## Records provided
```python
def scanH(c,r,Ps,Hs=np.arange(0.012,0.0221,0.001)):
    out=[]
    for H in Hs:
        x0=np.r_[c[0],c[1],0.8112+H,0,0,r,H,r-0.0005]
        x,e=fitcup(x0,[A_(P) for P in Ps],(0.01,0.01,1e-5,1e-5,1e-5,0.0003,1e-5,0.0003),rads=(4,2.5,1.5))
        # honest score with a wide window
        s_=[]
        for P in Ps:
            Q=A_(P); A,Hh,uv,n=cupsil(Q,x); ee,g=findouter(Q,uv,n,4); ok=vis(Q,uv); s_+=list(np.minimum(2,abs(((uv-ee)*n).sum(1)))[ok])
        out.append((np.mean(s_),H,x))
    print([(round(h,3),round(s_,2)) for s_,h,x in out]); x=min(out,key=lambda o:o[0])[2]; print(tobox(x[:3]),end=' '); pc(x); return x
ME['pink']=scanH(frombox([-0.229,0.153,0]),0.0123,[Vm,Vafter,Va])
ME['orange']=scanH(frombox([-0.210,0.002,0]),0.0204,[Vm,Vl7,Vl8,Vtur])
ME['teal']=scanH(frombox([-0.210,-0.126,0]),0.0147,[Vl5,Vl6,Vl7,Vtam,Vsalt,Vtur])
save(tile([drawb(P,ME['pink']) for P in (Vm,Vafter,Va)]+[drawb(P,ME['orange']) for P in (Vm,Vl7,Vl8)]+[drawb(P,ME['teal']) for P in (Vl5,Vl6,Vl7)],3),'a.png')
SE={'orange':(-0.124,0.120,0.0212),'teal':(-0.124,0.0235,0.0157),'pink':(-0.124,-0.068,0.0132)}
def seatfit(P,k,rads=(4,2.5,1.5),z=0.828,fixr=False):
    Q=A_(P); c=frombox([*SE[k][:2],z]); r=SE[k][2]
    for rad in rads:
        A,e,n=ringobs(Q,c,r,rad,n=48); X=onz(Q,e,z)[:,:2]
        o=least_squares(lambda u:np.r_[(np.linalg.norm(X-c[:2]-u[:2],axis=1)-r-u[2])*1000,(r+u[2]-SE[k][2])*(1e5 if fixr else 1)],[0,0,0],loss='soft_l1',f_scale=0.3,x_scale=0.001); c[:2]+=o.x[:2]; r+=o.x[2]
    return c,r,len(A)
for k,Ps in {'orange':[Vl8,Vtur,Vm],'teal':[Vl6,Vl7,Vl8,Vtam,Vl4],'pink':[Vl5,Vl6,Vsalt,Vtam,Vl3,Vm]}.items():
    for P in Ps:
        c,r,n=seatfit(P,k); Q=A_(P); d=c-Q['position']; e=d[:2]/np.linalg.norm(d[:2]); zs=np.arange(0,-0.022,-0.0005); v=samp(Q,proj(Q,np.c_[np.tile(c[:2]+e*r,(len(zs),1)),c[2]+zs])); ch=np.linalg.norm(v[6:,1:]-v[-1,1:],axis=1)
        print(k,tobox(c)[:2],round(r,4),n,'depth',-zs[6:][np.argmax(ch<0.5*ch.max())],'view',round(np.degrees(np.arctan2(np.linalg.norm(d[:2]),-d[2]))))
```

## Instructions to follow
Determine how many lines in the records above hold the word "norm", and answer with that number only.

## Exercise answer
3